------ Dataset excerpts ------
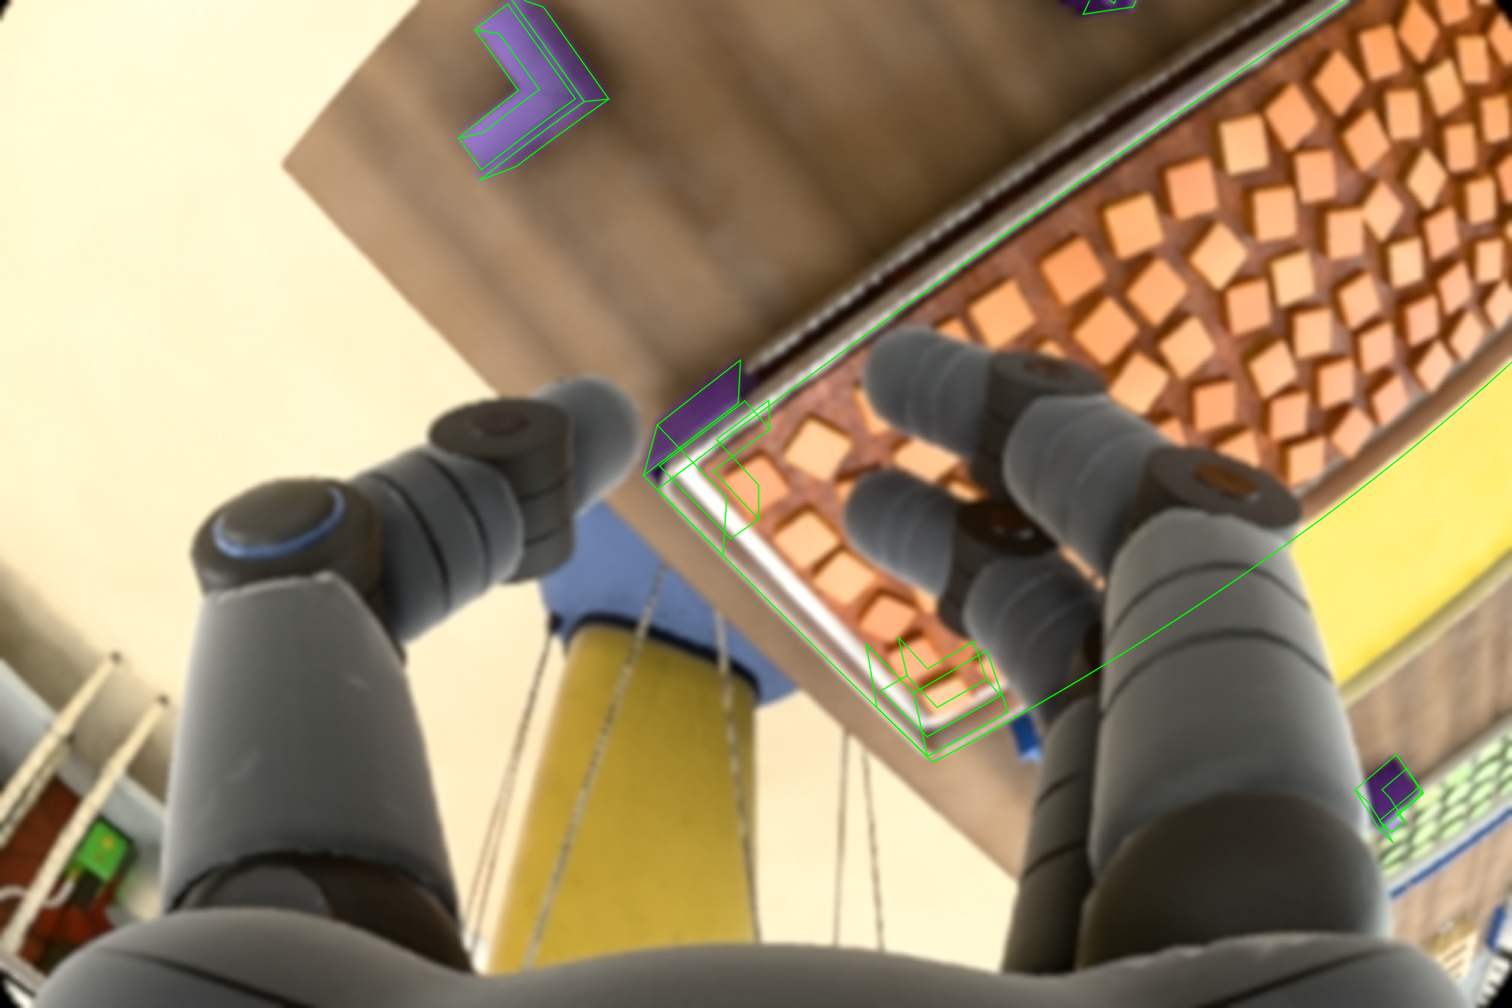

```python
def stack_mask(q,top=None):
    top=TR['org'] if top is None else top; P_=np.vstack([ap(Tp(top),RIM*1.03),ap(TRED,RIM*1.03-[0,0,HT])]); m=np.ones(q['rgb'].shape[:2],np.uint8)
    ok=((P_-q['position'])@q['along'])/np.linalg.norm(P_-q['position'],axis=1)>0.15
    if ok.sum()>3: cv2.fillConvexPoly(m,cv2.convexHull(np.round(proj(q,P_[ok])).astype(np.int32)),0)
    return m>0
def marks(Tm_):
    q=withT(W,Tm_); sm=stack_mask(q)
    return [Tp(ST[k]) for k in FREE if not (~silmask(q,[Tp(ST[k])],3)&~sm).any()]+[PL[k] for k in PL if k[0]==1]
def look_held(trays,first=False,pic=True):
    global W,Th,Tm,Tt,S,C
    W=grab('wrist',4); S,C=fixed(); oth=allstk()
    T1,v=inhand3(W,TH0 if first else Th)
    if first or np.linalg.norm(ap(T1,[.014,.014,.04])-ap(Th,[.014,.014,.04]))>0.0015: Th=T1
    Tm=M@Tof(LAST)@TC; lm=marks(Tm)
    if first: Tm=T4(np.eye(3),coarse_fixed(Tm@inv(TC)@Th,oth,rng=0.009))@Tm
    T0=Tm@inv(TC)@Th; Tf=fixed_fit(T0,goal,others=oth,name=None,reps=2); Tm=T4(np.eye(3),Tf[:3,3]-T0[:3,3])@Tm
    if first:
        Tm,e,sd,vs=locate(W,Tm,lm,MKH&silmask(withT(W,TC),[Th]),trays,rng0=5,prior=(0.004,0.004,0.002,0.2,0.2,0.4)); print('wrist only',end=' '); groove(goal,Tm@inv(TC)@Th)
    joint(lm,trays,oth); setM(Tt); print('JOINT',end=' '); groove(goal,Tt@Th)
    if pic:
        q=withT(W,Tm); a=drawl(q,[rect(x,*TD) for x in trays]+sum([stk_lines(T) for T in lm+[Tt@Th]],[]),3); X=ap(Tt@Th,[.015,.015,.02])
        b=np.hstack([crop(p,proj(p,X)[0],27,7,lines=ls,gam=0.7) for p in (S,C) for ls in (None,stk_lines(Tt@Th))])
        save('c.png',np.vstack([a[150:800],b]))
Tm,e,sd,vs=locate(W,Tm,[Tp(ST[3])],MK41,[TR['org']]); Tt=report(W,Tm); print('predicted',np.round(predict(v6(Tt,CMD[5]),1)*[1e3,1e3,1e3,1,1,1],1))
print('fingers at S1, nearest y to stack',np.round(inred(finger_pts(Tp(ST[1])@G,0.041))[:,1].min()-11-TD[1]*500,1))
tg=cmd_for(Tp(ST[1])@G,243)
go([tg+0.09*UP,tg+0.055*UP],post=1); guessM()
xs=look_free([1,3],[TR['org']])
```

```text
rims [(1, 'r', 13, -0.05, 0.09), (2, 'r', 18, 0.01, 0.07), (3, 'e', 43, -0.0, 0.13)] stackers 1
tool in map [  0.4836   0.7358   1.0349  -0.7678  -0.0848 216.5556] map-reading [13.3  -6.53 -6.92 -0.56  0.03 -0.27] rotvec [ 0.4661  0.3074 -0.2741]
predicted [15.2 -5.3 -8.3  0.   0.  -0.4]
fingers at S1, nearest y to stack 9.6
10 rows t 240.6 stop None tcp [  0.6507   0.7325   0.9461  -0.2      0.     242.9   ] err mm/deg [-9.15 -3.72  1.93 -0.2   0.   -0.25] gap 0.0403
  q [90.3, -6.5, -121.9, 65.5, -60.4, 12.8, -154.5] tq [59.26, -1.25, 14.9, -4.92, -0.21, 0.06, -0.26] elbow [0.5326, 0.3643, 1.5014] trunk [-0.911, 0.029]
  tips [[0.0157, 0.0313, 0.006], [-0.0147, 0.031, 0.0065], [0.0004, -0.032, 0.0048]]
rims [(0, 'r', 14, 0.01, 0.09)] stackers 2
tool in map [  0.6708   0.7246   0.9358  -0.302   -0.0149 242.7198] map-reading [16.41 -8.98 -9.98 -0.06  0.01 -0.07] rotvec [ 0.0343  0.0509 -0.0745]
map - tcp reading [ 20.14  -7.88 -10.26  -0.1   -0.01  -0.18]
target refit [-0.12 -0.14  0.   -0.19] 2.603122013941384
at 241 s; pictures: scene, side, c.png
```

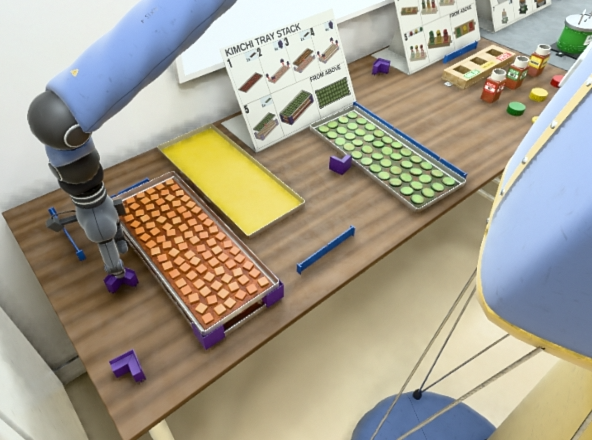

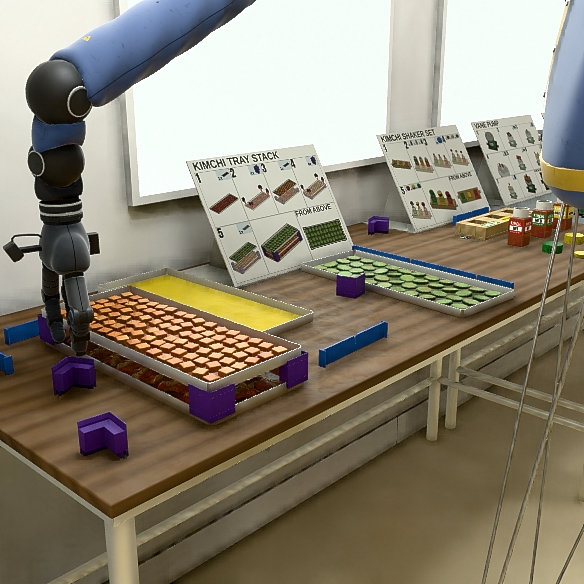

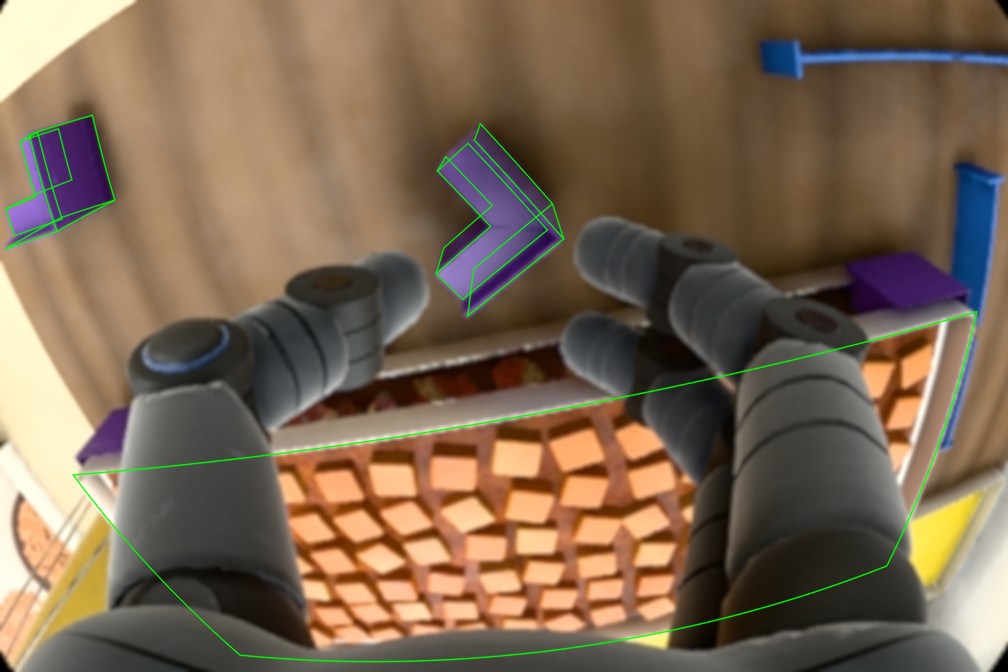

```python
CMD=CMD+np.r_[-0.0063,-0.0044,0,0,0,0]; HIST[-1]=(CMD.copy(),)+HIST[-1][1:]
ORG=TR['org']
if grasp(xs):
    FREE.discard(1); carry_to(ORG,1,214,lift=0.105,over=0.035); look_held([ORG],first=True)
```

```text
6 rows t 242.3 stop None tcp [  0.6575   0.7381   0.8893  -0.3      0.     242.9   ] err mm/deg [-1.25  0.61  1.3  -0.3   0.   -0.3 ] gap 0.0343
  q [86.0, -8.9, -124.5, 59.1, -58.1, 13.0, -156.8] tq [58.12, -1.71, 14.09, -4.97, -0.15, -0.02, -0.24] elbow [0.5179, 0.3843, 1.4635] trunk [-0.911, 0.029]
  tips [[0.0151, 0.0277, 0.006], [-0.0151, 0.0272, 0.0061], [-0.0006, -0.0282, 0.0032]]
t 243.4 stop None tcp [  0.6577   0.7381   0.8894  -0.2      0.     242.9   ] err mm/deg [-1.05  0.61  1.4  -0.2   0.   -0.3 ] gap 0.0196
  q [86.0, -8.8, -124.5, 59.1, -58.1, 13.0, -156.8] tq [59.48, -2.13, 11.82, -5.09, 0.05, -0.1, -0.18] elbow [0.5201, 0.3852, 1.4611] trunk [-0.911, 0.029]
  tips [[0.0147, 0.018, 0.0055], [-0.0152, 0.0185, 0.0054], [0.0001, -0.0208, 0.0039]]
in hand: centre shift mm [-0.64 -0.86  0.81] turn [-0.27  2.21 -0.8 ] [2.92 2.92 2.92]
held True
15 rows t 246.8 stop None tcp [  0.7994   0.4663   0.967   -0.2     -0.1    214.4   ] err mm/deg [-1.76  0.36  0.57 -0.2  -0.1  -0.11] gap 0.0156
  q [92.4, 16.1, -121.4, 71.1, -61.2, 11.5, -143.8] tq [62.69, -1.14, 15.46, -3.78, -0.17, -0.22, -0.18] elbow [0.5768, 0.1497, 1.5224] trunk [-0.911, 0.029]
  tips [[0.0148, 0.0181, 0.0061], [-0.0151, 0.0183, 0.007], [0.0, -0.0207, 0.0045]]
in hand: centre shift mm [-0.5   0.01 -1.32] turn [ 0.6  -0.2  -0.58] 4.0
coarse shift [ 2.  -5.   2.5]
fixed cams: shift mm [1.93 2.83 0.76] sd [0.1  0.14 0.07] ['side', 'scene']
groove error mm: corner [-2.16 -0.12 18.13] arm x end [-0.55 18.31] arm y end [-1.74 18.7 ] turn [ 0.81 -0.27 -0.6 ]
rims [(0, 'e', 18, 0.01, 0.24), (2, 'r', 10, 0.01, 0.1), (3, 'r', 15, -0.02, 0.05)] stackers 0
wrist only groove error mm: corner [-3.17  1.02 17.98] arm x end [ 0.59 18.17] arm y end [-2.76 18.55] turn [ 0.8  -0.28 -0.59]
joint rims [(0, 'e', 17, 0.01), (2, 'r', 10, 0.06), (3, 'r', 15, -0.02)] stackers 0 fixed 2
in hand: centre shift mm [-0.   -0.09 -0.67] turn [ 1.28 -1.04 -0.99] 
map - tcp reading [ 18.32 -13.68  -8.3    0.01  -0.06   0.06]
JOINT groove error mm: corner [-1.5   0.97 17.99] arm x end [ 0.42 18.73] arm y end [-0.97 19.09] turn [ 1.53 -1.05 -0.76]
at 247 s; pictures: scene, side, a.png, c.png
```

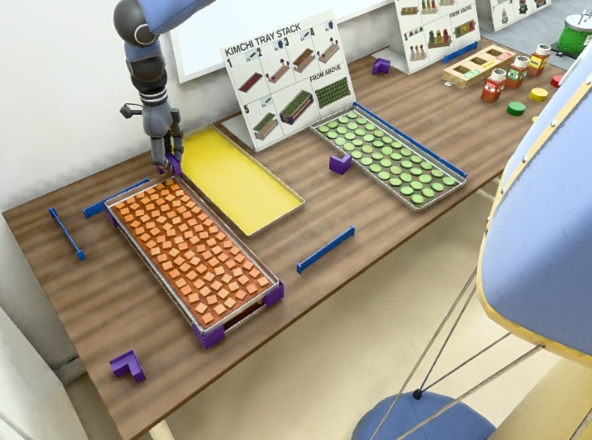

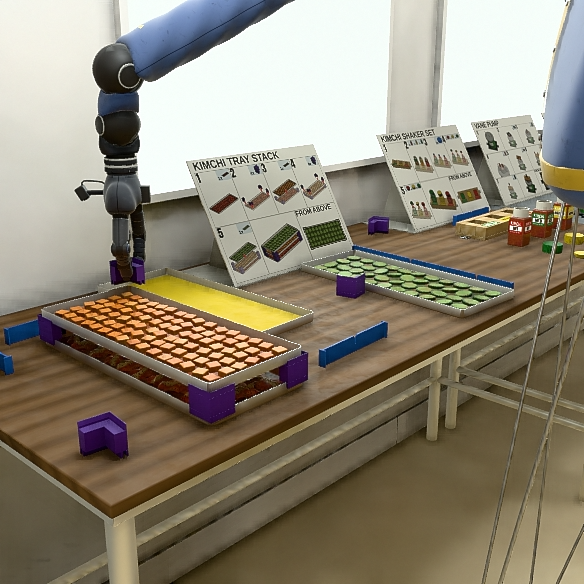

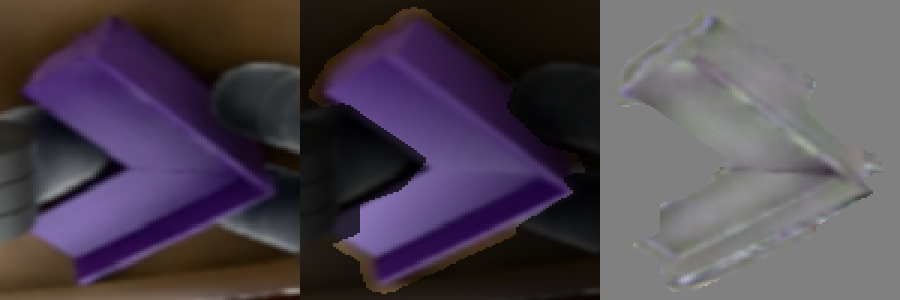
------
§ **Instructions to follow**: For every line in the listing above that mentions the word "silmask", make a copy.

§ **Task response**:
    return [Tp(ST[k]) for k in FREE if not (~silmask(q,[Tp(ST[k])],3)&~sm).any()]+[PL[k] for k in PL if k[0]==1]
        Tm,e,sd,vs=locate(W,Tm,lm,MKH&silmask(withT(W,TC),[Th]),trays,rng0=5,prior=(0.004,0.004,0.002,0.2,0.2,0.4)); print('wrist only',end=' '); groove(goal,Tm@inv(TC)@Th)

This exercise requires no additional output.